GL Noble Denton is one of the oil and gas businesses of DNV GL, headquartered in Hamburg, Germany and London, UK. The company is an independent technical advisor to industry operators across the world.

GL Noble Denton provides advice and services for upstream operations, such as onshore and offshore oil and gas exploration, production and delivery storage; midstream import, storage and processing; and downstream distribution.

GL Noble Denton provides services and software to design, develop, operate, execute, and assure oil and gas industry assets across the world. The company employs more than 3,600 people, and operates in more than 80 countries.

GL Noble Denton's technical experience covers fixed platforms, mobile offshore drilling units (MODU), floating production storage and offloading units (FPSOs), mobile offshore production units (MOPU), subsea and risers systems, offshore support vessels, tankers and shipping, onshore production, onshore and offshore pipelines, storage, import terminals, LNG facilities, refineries and petrochemical plants, transmission and distribution networks.

== Recent Awards==

In December 2010, GL Noble Denton received a Gas Industry Safety Group (GISG) Award for safety-related research.

In May 2010, GL Noble Denton was awarded with an International Business Development Award, presented by the Institution of Gas Engineers and Managers (IGEM) and the Society of British Gas Industries (SBGI). The Award was presented in recognition of new safety and city gas projects commissioned to GL Noble Denton in Australia, Singapore, Vietnam, India and Thailand.

== Timeline ==

1867: Germanischer Lloyd (GL) founded as a maritime classification society.

1904: Noble Denton founded by Captain Pedder to undertake technical assurance and project execution of complex marine operations in London.

1961: Captain David Noble and Dr Tony Denton successfully expand the Noble Denton business offering combined of seafaring and gas engineering services to companies operating in the North Sea.

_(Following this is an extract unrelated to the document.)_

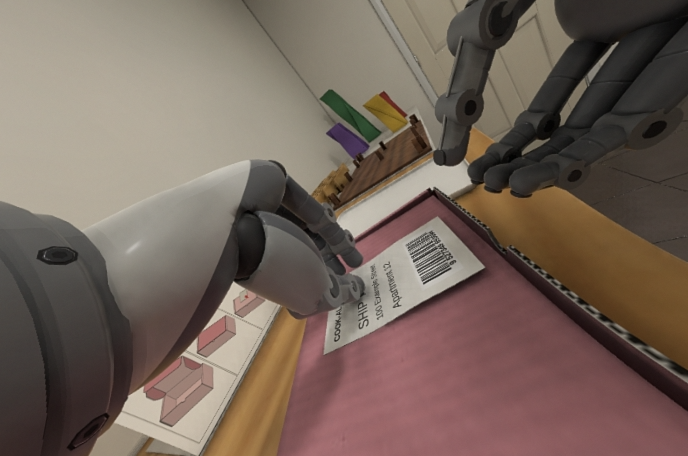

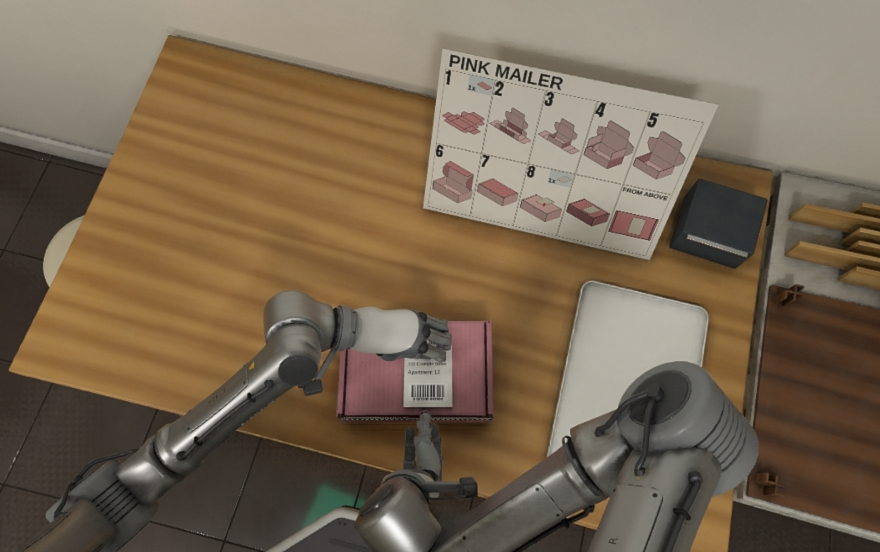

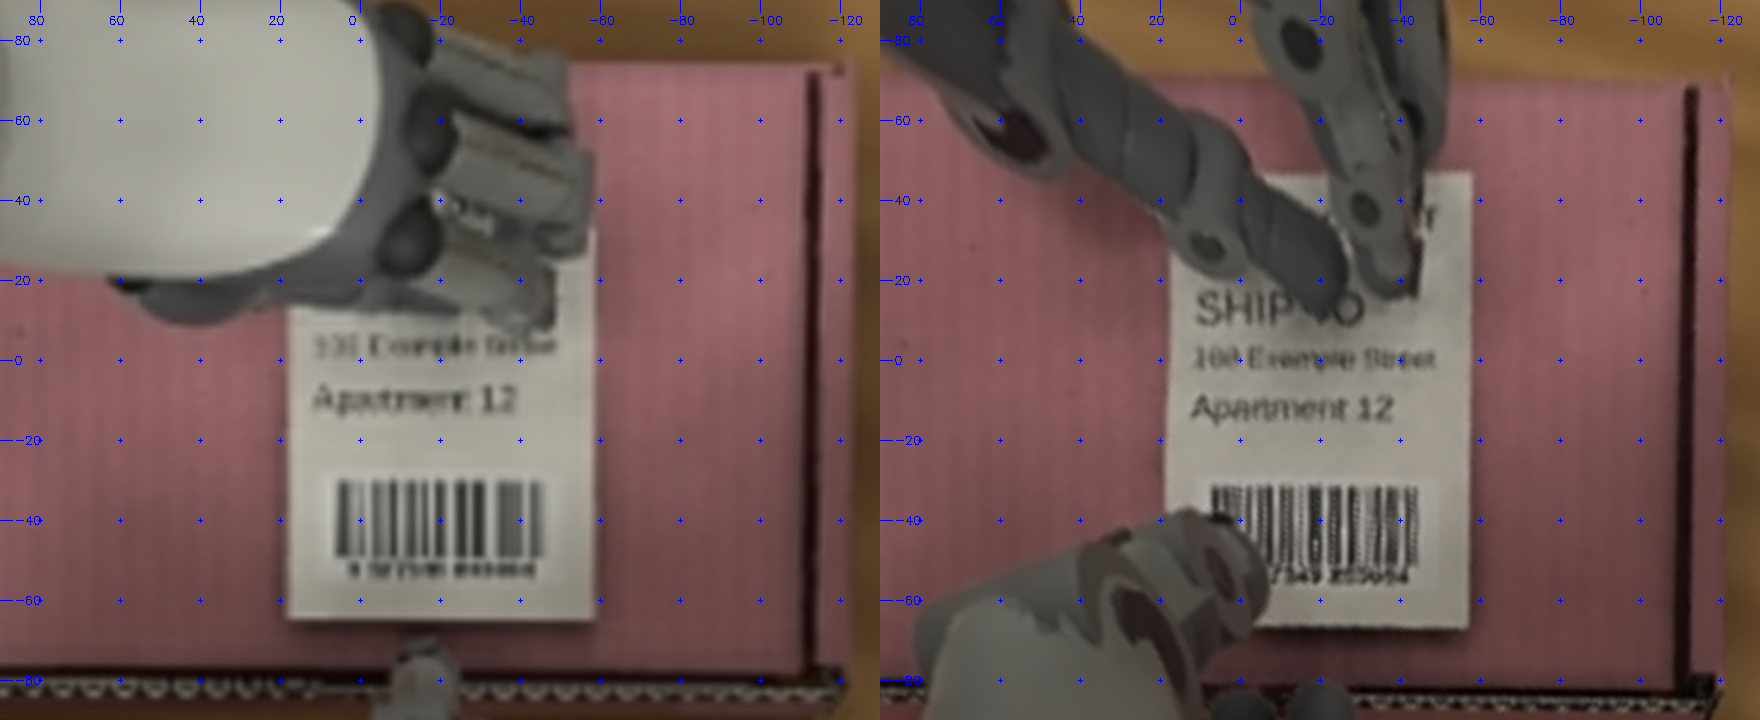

1970s: Noble Denton expands its global reach by opening offices in the Far East, Brazil, US, UAE and Norway.

1976: GL diversifies its business offering to include technical services in the oil and gas industry.

2003: Noble Denton acquires Martech Unlimited Inc (USA).

2004: Noble Denton acquires BOMEL Ltd. (UK)

2007: Noble Denton acquires Intelligent Decisions (Norway), Poseidon Maritime Ltd. (UK), and Lowe Offshore International Inc (US)

2007: GL acquires Advantica (UK), Materials Consulting Services (US), and PVI Inspection (Canada)

2008: GL acquires Trident Consultants (Malaysia)

2008: Noble Denton acquires Standard Engineering AS and Brevik Engineering AS (Norway)

2009: GL acquires International Refinery Services (Singapore)

2009: GL merges with Noble Denton

2010: GL Noble Denton is launched, combining Noble Denton and the oil and gas division of Germanischer Lloyd.

2013: GL merges with DNV, forming DNV GL.